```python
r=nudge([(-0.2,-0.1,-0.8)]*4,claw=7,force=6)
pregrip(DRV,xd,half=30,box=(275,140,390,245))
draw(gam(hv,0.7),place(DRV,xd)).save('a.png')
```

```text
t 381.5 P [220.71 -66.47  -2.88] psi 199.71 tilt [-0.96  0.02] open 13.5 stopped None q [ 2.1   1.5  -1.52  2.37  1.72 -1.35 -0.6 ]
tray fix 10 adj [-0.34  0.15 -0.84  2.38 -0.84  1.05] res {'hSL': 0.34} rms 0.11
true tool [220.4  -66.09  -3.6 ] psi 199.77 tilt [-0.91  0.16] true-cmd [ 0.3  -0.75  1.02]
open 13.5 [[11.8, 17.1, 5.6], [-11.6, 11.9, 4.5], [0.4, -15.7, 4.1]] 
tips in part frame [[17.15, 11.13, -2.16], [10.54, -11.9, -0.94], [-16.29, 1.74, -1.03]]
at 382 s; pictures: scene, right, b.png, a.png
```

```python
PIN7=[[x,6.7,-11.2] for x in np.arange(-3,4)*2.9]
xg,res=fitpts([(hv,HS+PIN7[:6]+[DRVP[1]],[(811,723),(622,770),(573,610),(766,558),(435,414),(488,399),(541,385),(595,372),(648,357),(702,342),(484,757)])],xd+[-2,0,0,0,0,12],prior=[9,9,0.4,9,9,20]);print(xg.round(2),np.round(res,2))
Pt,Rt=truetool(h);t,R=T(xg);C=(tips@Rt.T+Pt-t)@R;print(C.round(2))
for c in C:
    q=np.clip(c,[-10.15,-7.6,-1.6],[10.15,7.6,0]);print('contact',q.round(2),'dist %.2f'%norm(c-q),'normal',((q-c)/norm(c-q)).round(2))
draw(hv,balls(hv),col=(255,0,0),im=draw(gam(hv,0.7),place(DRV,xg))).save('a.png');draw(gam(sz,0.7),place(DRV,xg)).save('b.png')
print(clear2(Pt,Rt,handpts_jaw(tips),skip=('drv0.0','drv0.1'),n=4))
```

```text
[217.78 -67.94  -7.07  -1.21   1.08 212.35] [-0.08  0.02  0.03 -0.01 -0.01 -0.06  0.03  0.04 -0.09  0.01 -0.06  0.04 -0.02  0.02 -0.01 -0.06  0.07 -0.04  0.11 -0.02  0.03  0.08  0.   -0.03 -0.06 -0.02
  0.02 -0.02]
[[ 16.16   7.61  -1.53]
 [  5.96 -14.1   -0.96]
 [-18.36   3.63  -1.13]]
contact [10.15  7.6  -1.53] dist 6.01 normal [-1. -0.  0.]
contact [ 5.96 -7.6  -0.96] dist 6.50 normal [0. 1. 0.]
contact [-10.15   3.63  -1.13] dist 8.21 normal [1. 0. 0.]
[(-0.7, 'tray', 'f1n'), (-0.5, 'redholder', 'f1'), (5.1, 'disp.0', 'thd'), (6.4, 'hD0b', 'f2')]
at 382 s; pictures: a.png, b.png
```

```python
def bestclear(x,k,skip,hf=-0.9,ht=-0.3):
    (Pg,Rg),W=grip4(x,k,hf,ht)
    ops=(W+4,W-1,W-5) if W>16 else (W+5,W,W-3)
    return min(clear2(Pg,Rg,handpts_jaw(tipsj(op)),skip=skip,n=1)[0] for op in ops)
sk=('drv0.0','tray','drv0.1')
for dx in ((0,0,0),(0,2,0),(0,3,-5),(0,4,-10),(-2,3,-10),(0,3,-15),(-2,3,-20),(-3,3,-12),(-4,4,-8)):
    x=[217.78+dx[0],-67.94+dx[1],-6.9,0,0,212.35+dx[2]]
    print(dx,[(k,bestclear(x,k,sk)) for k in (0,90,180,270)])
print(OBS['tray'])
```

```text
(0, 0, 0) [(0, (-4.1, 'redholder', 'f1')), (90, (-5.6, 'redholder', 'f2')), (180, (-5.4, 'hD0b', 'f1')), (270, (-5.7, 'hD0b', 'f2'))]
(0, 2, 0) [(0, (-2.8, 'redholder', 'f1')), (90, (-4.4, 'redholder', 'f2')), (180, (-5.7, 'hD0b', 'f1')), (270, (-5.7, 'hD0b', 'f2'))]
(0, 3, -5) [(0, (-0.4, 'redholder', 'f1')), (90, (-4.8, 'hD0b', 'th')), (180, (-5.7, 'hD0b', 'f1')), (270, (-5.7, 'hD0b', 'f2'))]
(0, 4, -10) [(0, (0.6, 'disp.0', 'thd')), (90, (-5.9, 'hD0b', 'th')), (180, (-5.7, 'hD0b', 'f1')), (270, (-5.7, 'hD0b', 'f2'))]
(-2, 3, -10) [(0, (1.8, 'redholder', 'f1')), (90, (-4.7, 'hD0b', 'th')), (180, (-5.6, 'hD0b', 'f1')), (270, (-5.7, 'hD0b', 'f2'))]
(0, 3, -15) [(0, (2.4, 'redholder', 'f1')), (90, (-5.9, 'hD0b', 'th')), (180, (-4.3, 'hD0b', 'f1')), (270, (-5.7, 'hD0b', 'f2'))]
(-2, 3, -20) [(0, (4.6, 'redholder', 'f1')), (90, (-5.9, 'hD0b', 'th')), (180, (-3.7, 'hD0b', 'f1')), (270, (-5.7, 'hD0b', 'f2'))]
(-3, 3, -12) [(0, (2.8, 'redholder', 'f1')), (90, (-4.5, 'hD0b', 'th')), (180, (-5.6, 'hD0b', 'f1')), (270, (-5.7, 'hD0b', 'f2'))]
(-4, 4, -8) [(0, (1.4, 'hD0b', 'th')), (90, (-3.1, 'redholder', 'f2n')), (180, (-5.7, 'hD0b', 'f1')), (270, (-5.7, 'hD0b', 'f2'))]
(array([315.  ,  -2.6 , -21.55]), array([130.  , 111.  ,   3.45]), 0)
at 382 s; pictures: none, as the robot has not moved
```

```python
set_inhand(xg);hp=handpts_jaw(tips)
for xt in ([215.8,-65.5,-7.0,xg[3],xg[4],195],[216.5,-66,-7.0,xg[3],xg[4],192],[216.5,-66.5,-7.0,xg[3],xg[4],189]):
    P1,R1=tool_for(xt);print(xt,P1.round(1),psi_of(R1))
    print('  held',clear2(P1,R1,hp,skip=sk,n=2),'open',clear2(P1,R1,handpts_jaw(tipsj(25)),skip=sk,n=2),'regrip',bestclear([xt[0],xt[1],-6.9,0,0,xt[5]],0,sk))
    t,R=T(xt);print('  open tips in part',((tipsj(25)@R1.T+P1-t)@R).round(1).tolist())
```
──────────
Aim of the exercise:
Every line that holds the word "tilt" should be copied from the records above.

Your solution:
t 381.5 P [220.71 -66.47  -2.88] psi 199.71 tilt [-0.96  0.02] open 13.5 stopped None q [ 2.1   1.5  -1.52  2.37  1.72 -1.35 -0.6 ]
true tool [220.4  -66.09  -3.6 ] psi 199.77 tilt [-0.91  0.16] true-cmd [ 0.3  -0.75  1.02]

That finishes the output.